Quand on a annoncé ça sur Facebook, on a tout de suite vu les commentaires : “Ils font un effort pour nous, on ne déconne pas, on ne salit pas.” Et ben, c’est toujours nickel et pourtant on retrouve cinq à dix personnes chaque matin.

Des seniors, des familles, des sportifs. Le Sancy peut et veut faire un effort désormais sur les étrangers. Ils représentent 10 % seulement des clients. Pour les faire venir, pas de secret, il faut étudier les habitudes. « Les Allemands aiment, par exemple les grandes salles de bains. »

Horizons Sancy, depuis 18 ans, un rendez-vous unique. 

Se loger du camping au 5 étoiles

L’hébergement d’ailleurs qui connaît une véritable transformation. « Il y a quinze ans, il y avait trois ou quatre chambres d’hôte. » Aujourd’hui, elles sont partout. Les Airbnb perdent de la vitesse, face aux mauvaises surprises parfois des clients et de services limités. Hôtels et gîtes ont le vent en poupe. « Par rapport au littoral, notre différence, c’est la diversité. Tu peux dormir en bivouac comme en cinq étoiles », souligne Luc Stelly. Et les hébergeurs s’adaptent à cette demande de confort. Comme le camping de La Ribeyre, cinq étoiles, qui peut accueillir 2.500 personnes.Une diversité d’hébergements, qui se calque sur la nature locale.

Le gros point fort du Sancy, c’est le panorama. Tu vas à la mer, ben t’as la mer. Dans les Alpes, c’est beau, mais il te faut six heures pour monter en haut. Là, tu changes de paysages rapidement.

Réchauffement climatique, un bien triste atout

Le Sancy présente un autre avantage.
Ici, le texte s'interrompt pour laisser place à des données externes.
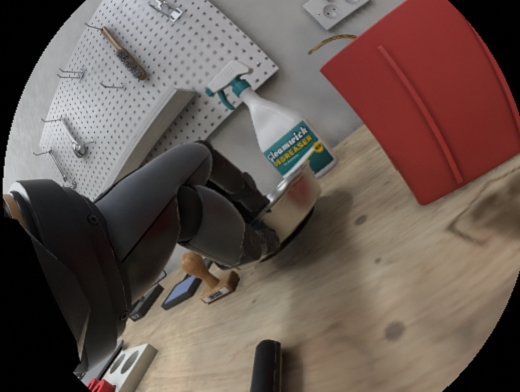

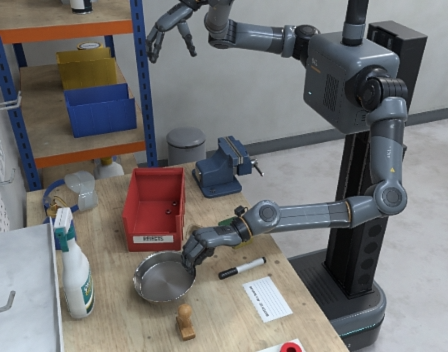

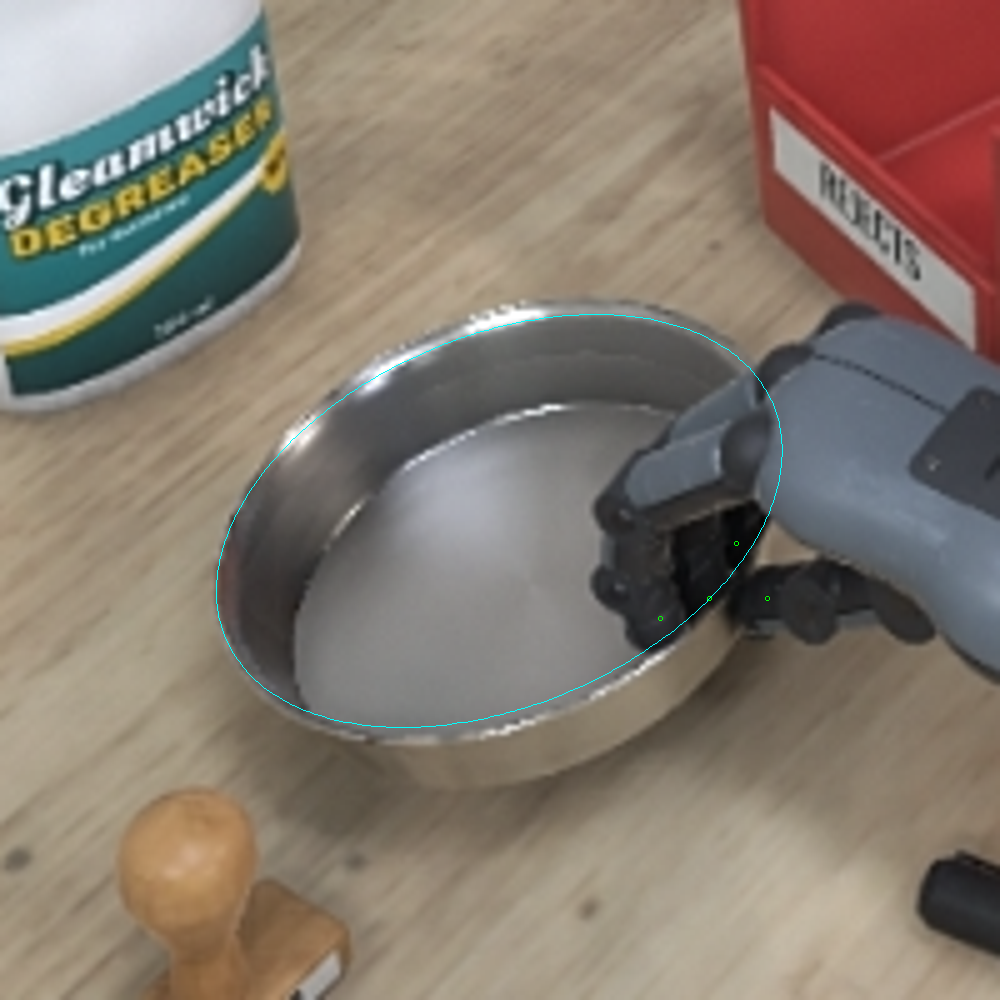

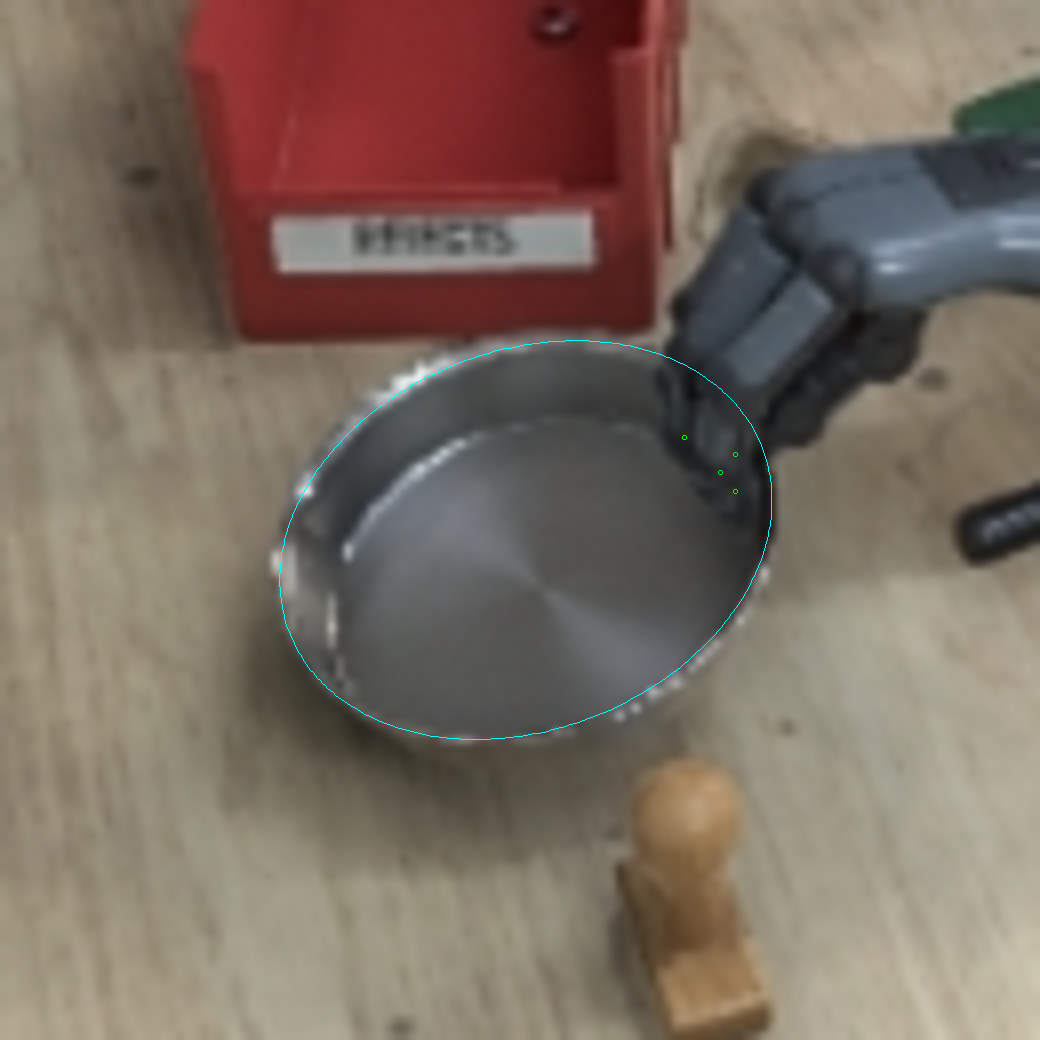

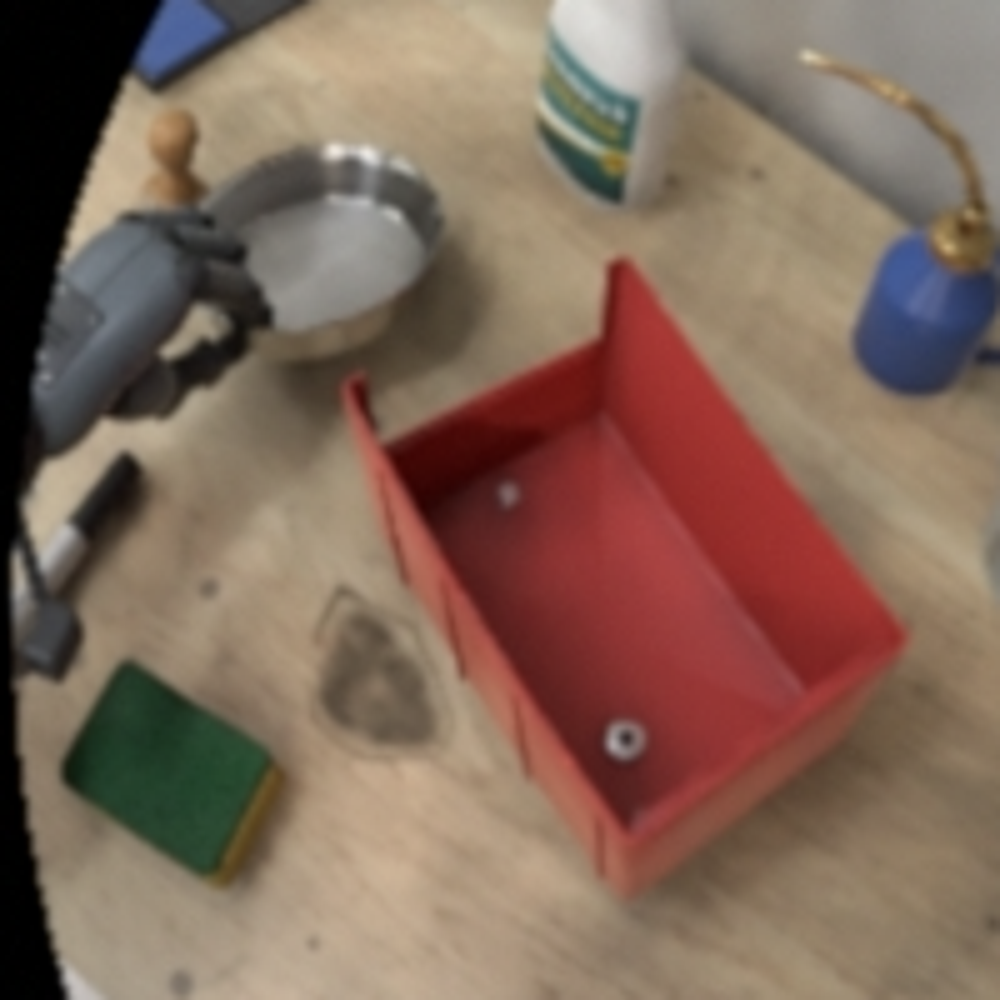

Immense. Même s’il est difficile de se réjouir d’une catastrophe comme le réchauffement global. Pourtant, c’est une réalité. « Il y a quinze ans, notre hantise c’était qu’il fasse frais. Aujourd’hui, c’est une force. Nous avons commencé à voir l’effet avec des clients de Paca. J’ai croisé un Marseillais qui m’a dit “On vient pour pouvoir dormir en pyjama.” Ce qui frappe les gens, c’est le vert. L’été, ça reste vert ici. » Une chaleur suffocante des étés qui ne frappe pas seulement le littoral. 

Nous avons des Clermontois qui réservent deux ou trois nuits pendant les épisodes de canicule. Ils dorment ici. Et vont bosser la journée à Clermont. 

Bref, vous l’aurez compris, le Sancy c’est le futur. Mais se pose alors peut-être la question du trop-plein de touristes. D’une nature ruinée par les humains. D’une authenticité perdue. Et là, Luc Stelly se marre. « On va commencer par faire le plein déjà. » Un exemple. « Au sommet du Sancy, il y a cinq jours dans l’année où il y a vraiment du monde. 6.000 personnes par jour sur ces cinq jours. » Un plafond qui n’est jamais dépassé. Pourquoi ? L’explication est aussi simple que surprenante : les parkings. « Ils régulent eux-mêmes le nombre de visiteurs. C’est aussi bête que ça. » On appelle ça le bon sens paysan. (*) Correspondant local de la chaîne.